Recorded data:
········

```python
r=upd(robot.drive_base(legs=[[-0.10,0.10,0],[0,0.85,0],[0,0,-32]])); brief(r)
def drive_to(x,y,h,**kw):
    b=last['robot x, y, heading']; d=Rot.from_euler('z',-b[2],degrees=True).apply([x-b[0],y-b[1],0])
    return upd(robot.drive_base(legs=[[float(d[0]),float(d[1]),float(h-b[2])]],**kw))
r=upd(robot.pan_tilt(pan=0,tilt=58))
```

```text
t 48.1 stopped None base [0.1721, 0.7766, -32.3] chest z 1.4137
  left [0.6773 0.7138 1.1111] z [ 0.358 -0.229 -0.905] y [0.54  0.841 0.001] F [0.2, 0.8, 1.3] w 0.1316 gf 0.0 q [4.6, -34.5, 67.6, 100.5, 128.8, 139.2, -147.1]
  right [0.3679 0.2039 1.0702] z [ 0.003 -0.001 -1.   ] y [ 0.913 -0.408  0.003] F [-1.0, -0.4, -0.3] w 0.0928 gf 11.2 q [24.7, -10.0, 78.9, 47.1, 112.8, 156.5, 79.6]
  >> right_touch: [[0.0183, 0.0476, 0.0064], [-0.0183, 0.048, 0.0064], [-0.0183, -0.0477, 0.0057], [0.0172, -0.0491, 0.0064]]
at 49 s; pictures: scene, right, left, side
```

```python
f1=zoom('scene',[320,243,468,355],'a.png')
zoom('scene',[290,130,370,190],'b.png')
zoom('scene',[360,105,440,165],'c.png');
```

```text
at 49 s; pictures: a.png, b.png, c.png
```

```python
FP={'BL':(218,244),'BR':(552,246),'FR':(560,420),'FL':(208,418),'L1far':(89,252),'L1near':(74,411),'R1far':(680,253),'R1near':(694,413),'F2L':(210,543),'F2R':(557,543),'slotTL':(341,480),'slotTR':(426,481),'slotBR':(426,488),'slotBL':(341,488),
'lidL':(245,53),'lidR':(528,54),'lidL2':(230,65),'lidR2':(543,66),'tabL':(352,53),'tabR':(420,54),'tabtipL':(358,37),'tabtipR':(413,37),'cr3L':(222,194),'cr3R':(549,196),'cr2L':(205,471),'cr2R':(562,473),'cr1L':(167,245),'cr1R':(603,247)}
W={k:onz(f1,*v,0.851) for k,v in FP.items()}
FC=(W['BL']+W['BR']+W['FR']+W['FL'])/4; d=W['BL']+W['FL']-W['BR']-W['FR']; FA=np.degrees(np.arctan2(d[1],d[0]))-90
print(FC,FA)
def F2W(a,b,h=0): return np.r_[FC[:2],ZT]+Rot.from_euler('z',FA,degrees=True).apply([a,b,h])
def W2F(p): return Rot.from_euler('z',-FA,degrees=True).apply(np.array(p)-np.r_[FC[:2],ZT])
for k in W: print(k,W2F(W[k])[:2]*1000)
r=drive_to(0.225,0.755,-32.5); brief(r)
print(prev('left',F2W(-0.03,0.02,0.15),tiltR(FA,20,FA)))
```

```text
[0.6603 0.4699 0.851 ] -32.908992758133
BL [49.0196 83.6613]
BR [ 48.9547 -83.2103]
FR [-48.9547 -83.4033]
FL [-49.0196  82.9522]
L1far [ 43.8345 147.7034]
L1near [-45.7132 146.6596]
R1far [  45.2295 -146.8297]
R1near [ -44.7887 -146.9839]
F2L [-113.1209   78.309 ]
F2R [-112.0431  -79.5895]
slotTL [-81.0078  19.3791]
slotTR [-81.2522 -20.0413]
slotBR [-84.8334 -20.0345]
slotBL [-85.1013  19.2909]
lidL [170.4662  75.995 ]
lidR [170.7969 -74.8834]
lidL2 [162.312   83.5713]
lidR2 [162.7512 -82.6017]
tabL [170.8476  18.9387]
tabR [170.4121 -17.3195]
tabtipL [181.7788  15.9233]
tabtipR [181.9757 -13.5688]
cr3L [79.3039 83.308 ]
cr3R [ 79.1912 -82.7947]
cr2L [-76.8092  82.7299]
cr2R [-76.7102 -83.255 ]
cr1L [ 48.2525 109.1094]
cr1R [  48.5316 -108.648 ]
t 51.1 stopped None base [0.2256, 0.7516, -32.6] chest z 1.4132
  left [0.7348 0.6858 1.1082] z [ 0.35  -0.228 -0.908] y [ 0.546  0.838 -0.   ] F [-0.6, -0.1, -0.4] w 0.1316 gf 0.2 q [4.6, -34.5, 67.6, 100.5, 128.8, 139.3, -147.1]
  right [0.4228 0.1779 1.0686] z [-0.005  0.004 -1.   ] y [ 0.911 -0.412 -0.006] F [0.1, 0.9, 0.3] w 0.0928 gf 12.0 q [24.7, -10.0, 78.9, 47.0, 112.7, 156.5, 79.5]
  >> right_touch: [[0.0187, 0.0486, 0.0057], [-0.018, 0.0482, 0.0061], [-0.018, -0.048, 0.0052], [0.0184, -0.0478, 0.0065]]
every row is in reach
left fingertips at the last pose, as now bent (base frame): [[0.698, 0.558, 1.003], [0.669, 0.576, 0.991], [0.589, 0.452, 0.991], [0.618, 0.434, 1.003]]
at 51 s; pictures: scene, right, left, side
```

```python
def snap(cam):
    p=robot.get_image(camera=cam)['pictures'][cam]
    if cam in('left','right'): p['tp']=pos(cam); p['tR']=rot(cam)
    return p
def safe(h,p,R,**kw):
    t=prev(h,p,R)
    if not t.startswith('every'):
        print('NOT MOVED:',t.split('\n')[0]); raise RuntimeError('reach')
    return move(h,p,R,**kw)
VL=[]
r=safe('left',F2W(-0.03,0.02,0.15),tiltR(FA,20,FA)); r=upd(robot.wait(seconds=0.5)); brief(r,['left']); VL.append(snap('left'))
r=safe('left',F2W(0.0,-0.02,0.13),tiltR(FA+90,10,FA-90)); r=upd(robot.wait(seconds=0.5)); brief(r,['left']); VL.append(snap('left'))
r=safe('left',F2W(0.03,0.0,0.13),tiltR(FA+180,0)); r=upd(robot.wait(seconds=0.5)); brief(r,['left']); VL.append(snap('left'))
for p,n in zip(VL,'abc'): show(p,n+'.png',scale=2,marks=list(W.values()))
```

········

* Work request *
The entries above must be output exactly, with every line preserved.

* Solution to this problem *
```python
r=upd(robot.drive_base(legs=[[-0.10,0.10,0],[0,0.85,0],[0,0,-32]])); brief(r)
def drive_to(x,y,h,**kw):
    b=last['robot x, y, heading']; d=Rot.from_euler('z',-b[2],degrees=True).apply([x-b[0],y-b[1],0])
    return upd(robot.drive_base(legs=[[float(d[0]),float(d[1]),float(h-b[2])]],**kw))
r=upd(robot.pan_tilt(pan=0,tilt=58))
```

```text
t 48.1 stopped None base [0.1721, 0.7766, -32.3] chest z 1.4137
  left [0.6773 0.7138 1.1111] z [ 0.358 -0.229 -0.905] y [0.54  0.841 0.001] F [0.2, 0.8, 1.3] w 0.1316 gf 0.0 q [4.6, -34.5, 67.6, 100.5, 128.8, 139.2, -147.1]
  right [0.3679 0.2039 1.0702] z [ 0.003 -0.001 -1.   ] y [ 0.913 -0.408  0.003] F [-1.0, -0.4, -0.3] w 0.0928 gf 11.2 q [24.7, -10.0, 78.9, 47.1, 112.8, 156.5, 79.6]
  >> right_touch: [[0.0183, 0.0476, 0.0064], [-0.0183, 0.048, 0.0064], [-0.0183, -0.0477, 0.0057], [0.0172, -0.0491, 0.0064]]
at 49 s; pictures: scene, right, left, side
```

```python
f1=zoom('scene',[320,243,468,355],'a.png')
zoom('scene',[290,130,370,190],'b.png')
zoom('scene',[360,105,440,165],'c.png');
```

```text
at 49 s; pictures: a.png, b.png, c.png
```

```python
FP={'BL':(218,244),'BR':(552,246),'FR':(560,420),'FL':(208,418),'L1far':(89,252),'L1near':(74,411),'R1far':(680,253),'R1near':(694,413),'F2L':(210,543),'F2R':(557,543),'slotTL':(341,480),'slotTR':(426,481),'slotBR':(426,488),'slotBL':(341,488),
'lidL':(245,53),'lidR':(528,54),'lidL2':(230,65),'lidR2':(543,66),'tabL':(352,53),'tabR':(420,54),'tabtipL':(358,37),'tabtipR':(413,37),'cr3L':(222,194),'cr3R':(549,196),'cr2L':(205,471),'cr2R':(562,473),'cr1L':(167,245),'cr1R':(603,247)}
W={k:onz(f1,*v,0.851) for k,v in FP.items()}
FC=(W['BL']+W['BR']+W['FR']+W['FL'])/4; d=W['BL']+W['FL']-W['BR']-W['FR']; FA=np.degrees(np.arctan2(d[1],d[0]))-90
print(FC,FA)
def F2W(a,b,h=0): return np.r_[FC[:2],ZT]+Rot.from_euler('z',FA,degrees=True).apply([a,b,h])
def W2F(p): return Rot.from_euler('z',-FA,degrees=True).apply(np.array(p)-np.r_[FC[:2],ZT])
for k in W: print(k,W2F(W[k])[:2]*1000)
r=drive_to(0.225,0.755,-32.5); brief(r)
print(prev('left',F2W(-0.03,0.02,0.15),tiltR(FA,20,FA)))
```

```text
[0.6603 0.4699 0.851 ] -32.908992758133
BL [49.0196 83.6613]
BR [ 48.9547 -83.2103]
FR [-48.9547 -83.4033]
FL [-49.0196  82.9522]
L1far [ 43.8345 147.7034]
L1near [-45.7132 146.6596]
R1far [  45.2295 -146.8297]
R1near [ -44.7887 -146.9839]
F2L [-113.1209   78.309 ]
F2R [-112.0431  -79.5895]
slotTL [-81.0078  19.3791]
slotTR [-81.2522 -20.0413]
slotBR [-84.8334 -20.0345]
slotBL [-85.1013  19.2909]
lidL [170.4662  75.995 ]
lidR [170.7969 -74.8834]
lidL2 [162.312   83.5713]
lidR2 [162.7512 -82.6017]
tabL [170.8476  18.9387]
tabR [170.4121 -17.3195]
tabtipL [181.7788  15.9233]
tabtipR [181.9757 -13.5688]
cr3L [79.3039 83.308 ]
cr3R [ 79.1912 -82.7947]
cr2L [-76.8092  82.7299]
cr2R [-76.7102 -83.255 ]
cr1L [ 48.2525 109.1094]
cr1R [  48.5316 -108.648 ]
t 51.1 stopped None base [0.2256, 0.7516, -32.6] chest z 1.4132
  left [0.7348 0.6858 1.1082] z [ 0.35  -0.228 -0.908] y [ 0.546  0.838 -0.   ] F [-0.6, -0.1, -0.4] w 0.1316 gf 0.2 q [4.6, -34.5, 67.6, 100.5, 128.8, 139.3, -147.1]
  right [0.4228 0.1779 1.0686] z [-0.005  0.004 -1.   ] y [ 0.911 -0.412 -0.006] F [0.1, 0.9, 0.3] w 0.0928 gf 12.0 q [24.7, -10.0, 78.9, 47.0, 112.7, 156.5, 79.5]
  >> right_touch: [[0.0187, 0.0486, 0.0057], [-0.018, 0.0482, 0.0061], [-0.018, -0.048, 0.0052], [0.0184, -0.0478, 0.0065]]
every row is in reach
left fingertips at the last pose, as now bent (base frame): [[0.698, 0.558, 1.003], [0.669, 0.576, 0.991], [0.589, 0.452, 0.991], [0.618, 0.434, 1.003]]
at 51 s; pictures: scene, right, left, side
```

```python
def snap(cam):
    p=robot.get_image(camera=cam)['pictures'][cam]
    if cam in('left','right'): p['tp']=pos(cam); p['tR']=rot(cam)
    return p
def safe(h,p,R,**kw):
    t=prev(h,p,R)
    if not t.startswith('every'):
        print('NOT MOVED:',t.split('\n')[0]); raise RuntimeError('reach')
    return move(h,p,R,**kw)
VL=[]
r=safe('left',F2W(-0.03,0.02,0.15),tiltR(FA,20,FA)); r=upd(robot.wait(seconds=0.5)); brief(r,['left']); VL.append(snap('left'))
r=safe('left',F2W(0.0,-0.02,0.13),tiltR(FA+90,10,FA-90)); r=upd(robot.wait(seconds=0.5)); brief(r,['left']); VL.append(snap('left'))
r=safe('left',F2W(0.03,0.0,0.13),tiltR(FA+180,0)); r=upd(robot.wait(seconds=0.5)); brief(r,['left']); VL.append(snap('left'))
for p,n in zip(VL,'abc'): show(p,n+'.png',scale=2,marks=list(W.values()))
```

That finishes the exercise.